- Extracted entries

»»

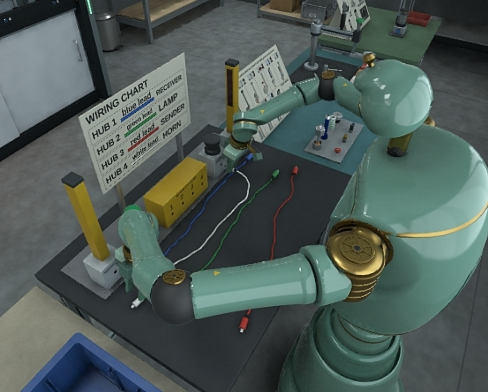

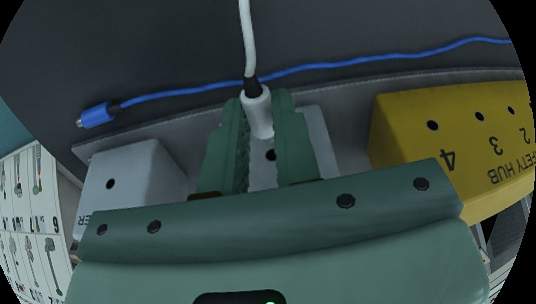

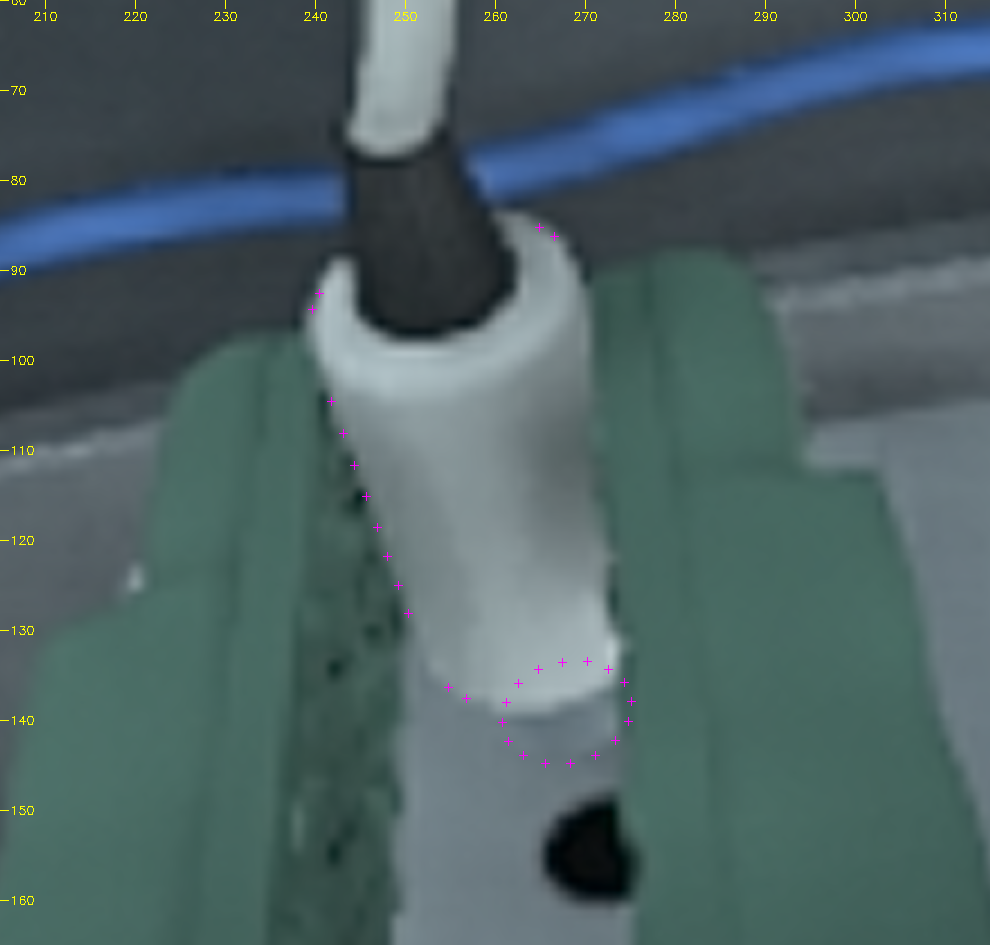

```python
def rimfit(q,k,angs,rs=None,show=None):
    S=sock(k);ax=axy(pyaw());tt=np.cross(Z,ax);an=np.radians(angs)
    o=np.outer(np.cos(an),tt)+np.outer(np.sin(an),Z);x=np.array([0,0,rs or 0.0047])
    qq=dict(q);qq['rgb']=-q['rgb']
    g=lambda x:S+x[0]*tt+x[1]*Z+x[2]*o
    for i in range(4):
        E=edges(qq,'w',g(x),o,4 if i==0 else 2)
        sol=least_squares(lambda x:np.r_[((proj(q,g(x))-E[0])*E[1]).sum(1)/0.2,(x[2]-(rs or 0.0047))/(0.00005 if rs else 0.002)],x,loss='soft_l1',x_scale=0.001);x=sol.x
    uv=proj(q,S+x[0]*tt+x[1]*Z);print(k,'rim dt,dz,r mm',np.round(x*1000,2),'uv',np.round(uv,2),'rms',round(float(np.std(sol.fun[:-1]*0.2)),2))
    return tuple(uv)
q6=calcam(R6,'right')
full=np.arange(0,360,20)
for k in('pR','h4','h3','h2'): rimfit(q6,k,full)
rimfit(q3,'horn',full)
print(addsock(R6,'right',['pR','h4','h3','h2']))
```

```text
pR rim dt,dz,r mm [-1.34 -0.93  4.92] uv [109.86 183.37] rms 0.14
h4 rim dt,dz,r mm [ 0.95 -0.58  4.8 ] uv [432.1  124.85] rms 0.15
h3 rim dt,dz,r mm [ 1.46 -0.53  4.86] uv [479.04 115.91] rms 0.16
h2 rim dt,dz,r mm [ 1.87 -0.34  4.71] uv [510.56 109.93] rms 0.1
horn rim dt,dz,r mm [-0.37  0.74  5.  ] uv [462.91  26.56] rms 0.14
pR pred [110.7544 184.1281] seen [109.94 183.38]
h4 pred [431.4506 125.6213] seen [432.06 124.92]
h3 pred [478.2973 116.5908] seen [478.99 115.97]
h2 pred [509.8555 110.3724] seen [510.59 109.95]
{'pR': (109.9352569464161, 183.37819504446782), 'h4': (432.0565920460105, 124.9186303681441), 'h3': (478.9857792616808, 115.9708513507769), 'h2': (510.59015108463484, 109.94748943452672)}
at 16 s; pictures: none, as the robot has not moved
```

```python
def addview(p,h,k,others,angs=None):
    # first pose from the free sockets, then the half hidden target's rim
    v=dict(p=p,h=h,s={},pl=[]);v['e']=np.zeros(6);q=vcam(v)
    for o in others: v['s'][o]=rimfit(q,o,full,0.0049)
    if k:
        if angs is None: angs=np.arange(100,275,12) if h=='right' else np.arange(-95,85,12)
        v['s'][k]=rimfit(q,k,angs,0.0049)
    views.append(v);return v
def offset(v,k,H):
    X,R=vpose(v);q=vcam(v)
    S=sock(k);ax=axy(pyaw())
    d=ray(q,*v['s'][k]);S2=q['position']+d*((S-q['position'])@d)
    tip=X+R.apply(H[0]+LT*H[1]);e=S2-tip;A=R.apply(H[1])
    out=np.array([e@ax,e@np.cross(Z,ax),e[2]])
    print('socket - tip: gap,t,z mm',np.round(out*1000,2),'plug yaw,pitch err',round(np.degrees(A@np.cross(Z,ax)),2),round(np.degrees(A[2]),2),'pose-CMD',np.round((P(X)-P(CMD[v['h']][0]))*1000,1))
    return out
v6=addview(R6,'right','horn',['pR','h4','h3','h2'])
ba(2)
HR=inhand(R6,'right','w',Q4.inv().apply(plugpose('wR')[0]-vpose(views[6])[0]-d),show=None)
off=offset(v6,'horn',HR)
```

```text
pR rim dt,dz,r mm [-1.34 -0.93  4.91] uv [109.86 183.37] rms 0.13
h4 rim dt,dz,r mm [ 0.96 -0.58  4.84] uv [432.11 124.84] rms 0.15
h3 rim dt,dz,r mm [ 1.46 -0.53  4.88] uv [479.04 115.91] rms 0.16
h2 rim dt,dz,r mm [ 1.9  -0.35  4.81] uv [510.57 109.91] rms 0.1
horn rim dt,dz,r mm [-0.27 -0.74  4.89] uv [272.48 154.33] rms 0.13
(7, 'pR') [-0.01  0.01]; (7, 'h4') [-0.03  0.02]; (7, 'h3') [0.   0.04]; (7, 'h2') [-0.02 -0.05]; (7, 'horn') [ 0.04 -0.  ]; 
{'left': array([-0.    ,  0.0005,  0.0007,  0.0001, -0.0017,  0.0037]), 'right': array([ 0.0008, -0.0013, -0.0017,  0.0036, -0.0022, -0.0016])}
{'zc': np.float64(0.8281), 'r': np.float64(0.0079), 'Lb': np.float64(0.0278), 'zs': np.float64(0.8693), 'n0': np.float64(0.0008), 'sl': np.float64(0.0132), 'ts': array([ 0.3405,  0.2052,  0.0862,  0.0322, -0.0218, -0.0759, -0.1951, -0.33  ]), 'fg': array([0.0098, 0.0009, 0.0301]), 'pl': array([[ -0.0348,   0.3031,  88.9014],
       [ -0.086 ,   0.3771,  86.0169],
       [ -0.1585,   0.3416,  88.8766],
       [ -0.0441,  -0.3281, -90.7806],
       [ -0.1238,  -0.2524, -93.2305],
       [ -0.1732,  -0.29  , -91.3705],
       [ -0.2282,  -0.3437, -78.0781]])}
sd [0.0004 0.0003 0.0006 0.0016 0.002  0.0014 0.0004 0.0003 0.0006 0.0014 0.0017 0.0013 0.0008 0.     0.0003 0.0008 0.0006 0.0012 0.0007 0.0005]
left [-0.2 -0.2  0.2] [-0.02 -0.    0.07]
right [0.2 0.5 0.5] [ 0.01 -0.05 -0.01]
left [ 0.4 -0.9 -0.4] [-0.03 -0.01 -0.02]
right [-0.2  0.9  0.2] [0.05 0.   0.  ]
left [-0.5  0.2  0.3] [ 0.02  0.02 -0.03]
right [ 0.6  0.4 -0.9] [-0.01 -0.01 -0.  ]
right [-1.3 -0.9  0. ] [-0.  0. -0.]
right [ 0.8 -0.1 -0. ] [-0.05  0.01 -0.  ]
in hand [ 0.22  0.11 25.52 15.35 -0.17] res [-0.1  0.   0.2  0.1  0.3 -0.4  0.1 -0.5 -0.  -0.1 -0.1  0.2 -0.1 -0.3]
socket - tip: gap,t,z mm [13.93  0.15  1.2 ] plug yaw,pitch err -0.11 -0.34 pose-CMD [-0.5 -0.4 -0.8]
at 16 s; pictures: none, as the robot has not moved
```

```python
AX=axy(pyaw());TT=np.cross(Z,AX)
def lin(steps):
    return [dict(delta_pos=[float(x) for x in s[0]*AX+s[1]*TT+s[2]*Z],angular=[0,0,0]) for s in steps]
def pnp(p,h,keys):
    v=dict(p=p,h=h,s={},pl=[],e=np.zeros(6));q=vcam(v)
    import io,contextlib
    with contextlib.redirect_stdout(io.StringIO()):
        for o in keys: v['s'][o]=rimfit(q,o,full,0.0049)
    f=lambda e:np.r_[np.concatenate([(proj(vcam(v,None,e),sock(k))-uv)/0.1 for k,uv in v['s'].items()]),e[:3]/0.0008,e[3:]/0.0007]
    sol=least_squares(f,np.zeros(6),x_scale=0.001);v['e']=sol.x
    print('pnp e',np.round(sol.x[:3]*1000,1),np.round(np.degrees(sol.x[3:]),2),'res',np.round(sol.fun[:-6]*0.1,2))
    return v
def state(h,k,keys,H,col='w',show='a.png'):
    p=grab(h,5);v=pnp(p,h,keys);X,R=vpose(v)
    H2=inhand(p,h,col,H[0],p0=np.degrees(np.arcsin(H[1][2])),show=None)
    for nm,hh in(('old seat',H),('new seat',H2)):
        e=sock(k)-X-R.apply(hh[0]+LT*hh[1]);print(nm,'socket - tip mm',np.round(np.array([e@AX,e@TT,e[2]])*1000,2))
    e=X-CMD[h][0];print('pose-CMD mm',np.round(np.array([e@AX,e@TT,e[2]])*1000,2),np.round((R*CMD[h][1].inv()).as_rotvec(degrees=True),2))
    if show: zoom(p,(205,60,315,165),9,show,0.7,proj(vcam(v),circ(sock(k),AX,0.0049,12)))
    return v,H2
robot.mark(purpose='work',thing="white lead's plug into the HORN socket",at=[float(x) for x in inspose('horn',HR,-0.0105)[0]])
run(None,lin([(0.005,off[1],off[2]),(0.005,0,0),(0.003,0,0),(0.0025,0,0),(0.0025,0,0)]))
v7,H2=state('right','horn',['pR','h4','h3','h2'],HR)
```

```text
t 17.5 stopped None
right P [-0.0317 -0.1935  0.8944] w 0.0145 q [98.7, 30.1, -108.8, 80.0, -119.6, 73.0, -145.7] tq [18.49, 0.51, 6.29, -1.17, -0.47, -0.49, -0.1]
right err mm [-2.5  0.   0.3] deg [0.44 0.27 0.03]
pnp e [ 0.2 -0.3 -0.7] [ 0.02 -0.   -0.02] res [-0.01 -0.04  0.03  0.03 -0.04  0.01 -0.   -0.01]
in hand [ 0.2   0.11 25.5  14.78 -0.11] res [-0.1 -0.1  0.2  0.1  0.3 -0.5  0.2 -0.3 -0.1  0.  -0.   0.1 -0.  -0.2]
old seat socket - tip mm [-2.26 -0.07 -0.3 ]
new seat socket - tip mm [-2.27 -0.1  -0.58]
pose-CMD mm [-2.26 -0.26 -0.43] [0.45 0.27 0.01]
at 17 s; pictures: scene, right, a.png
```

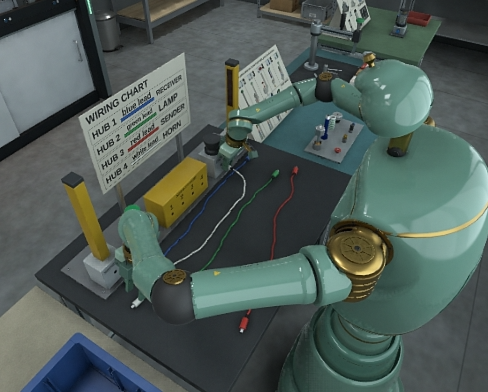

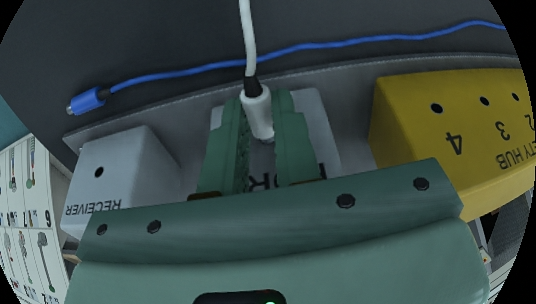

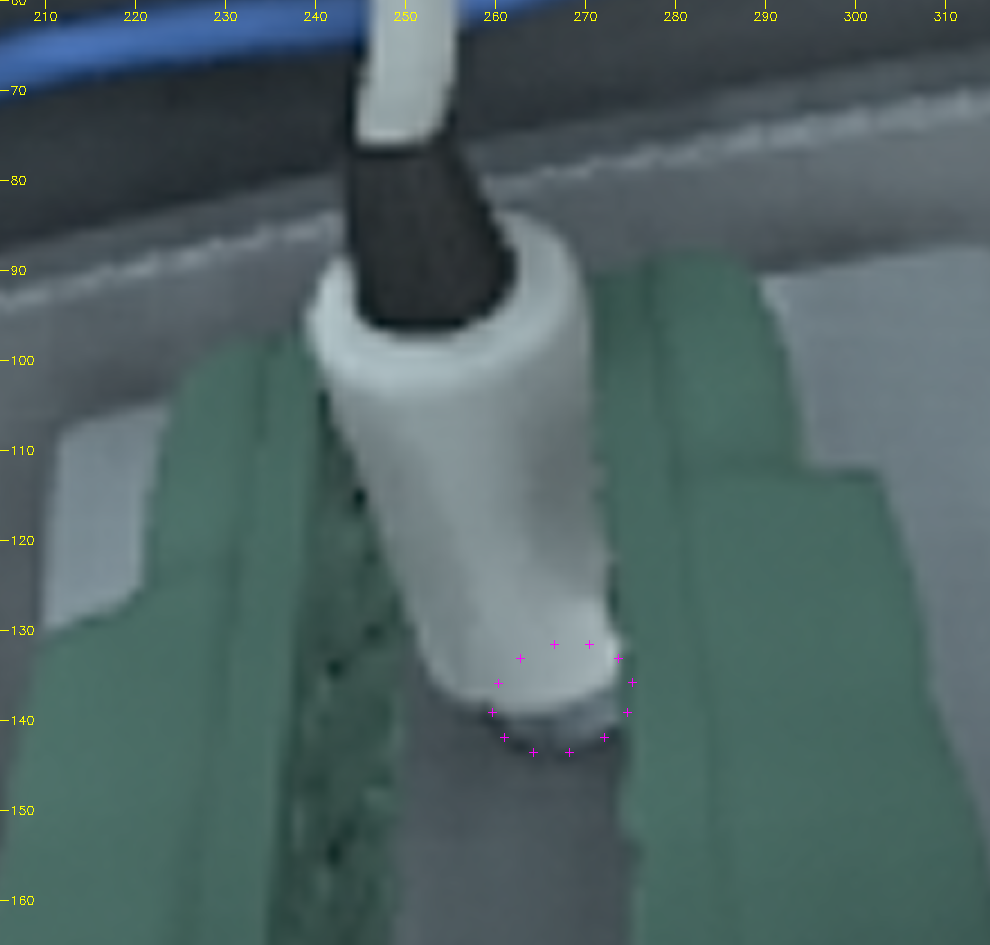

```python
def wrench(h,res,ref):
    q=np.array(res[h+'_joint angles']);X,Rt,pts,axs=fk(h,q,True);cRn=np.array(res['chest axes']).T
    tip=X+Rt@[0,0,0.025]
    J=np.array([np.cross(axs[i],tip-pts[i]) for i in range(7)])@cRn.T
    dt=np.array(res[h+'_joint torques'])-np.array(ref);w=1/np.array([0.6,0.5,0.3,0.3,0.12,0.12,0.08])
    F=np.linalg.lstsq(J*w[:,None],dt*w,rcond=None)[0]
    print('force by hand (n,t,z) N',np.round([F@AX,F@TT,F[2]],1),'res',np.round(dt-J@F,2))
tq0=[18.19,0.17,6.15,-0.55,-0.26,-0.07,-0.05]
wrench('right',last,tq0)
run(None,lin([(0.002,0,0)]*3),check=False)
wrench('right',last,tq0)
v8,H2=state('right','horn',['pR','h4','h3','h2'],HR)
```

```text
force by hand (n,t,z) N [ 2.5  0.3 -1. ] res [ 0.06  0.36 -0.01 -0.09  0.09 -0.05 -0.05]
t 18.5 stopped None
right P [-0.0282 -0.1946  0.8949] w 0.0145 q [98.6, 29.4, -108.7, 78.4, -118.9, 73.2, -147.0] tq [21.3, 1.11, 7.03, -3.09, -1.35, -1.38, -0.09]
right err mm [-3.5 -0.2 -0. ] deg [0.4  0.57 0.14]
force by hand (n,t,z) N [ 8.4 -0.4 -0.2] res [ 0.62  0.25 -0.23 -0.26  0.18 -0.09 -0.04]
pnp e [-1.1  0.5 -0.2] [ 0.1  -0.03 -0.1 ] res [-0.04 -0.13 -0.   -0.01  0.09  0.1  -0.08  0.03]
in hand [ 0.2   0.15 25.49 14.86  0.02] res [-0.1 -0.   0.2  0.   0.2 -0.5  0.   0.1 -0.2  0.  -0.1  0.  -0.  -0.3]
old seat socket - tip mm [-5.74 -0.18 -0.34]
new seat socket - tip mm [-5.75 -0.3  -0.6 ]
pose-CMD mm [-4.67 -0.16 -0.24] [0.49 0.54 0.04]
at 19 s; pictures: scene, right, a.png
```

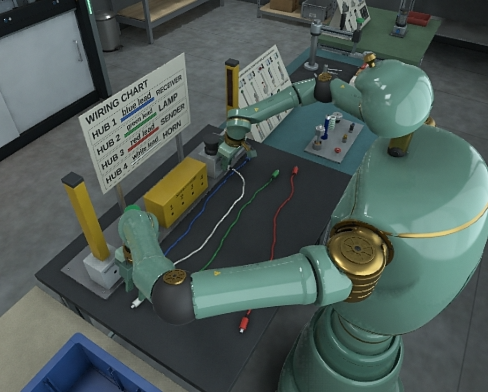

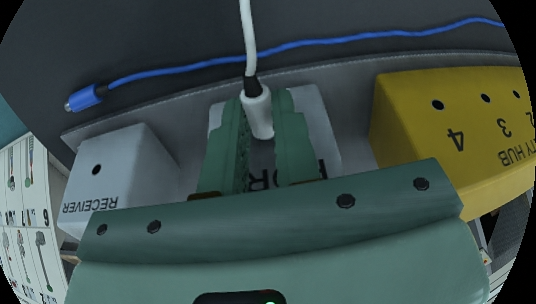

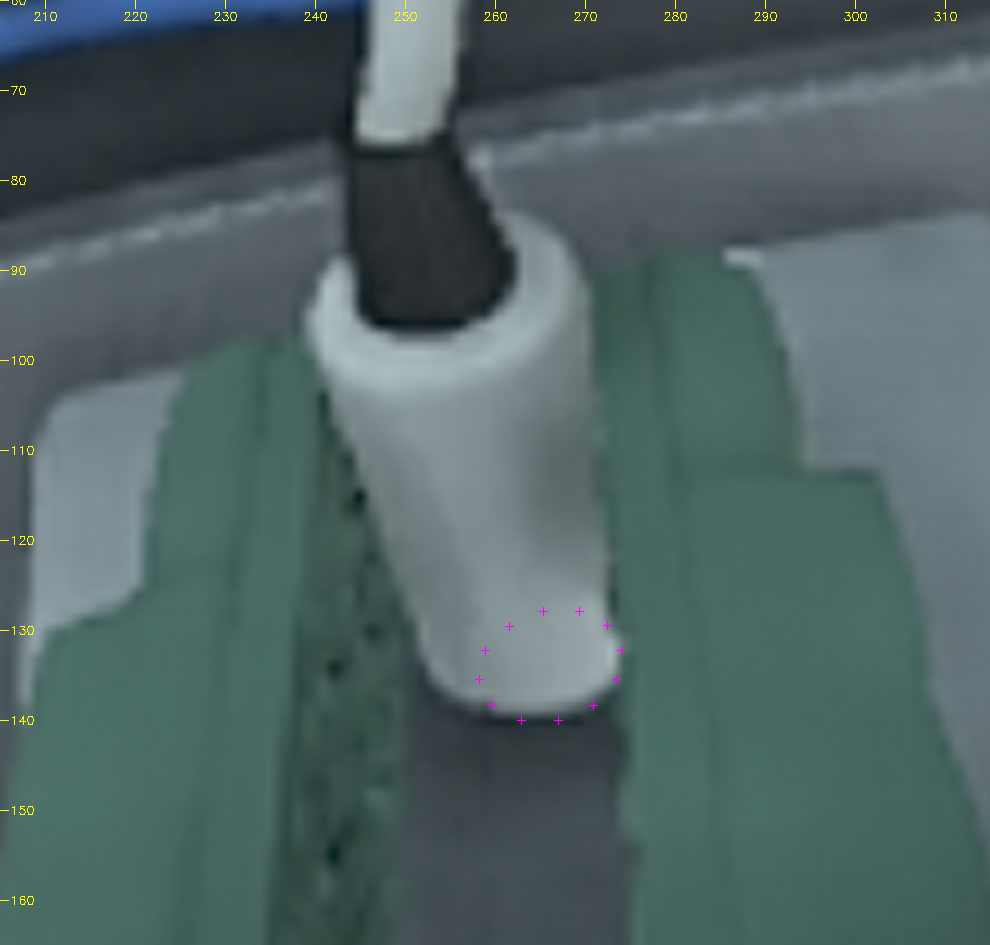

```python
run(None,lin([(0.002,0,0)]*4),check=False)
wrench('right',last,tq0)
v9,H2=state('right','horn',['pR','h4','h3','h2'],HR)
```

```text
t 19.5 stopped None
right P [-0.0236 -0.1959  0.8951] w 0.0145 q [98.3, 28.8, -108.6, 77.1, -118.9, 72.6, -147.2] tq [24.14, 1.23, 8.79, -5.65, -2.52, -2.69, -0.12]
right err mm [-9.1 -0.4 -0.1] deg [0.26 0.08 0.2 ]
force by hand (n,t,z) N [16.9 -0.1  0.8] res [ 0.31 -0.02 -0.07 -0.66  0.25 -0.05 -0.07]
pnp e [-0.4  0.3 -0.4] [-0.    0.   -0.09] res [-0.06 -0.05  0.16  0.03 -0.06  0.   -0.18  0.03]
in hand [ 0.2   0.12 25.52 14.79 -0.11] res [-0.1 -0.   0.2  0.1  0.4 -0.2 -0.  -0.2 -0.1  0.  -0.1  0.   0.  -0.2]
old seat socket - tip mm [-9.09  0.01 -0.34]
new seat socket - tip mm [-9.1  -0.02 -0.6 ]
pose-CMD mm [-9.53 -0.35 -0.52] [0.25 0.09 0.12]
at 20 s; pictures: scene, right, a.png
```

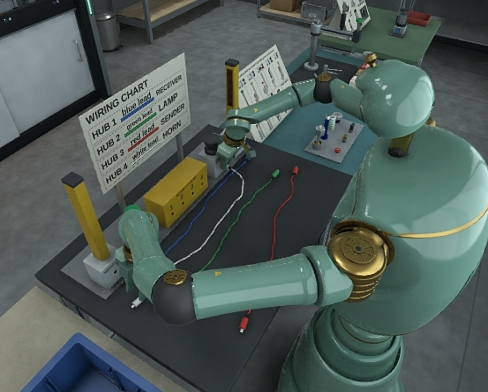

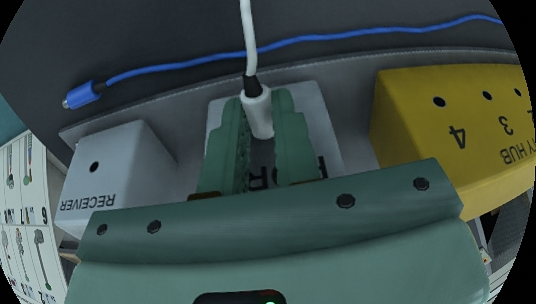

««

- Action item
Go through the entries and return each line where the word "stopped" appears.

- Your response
t 17.5 stopped None
t 18.5 stopped None
t 19.5 stopped None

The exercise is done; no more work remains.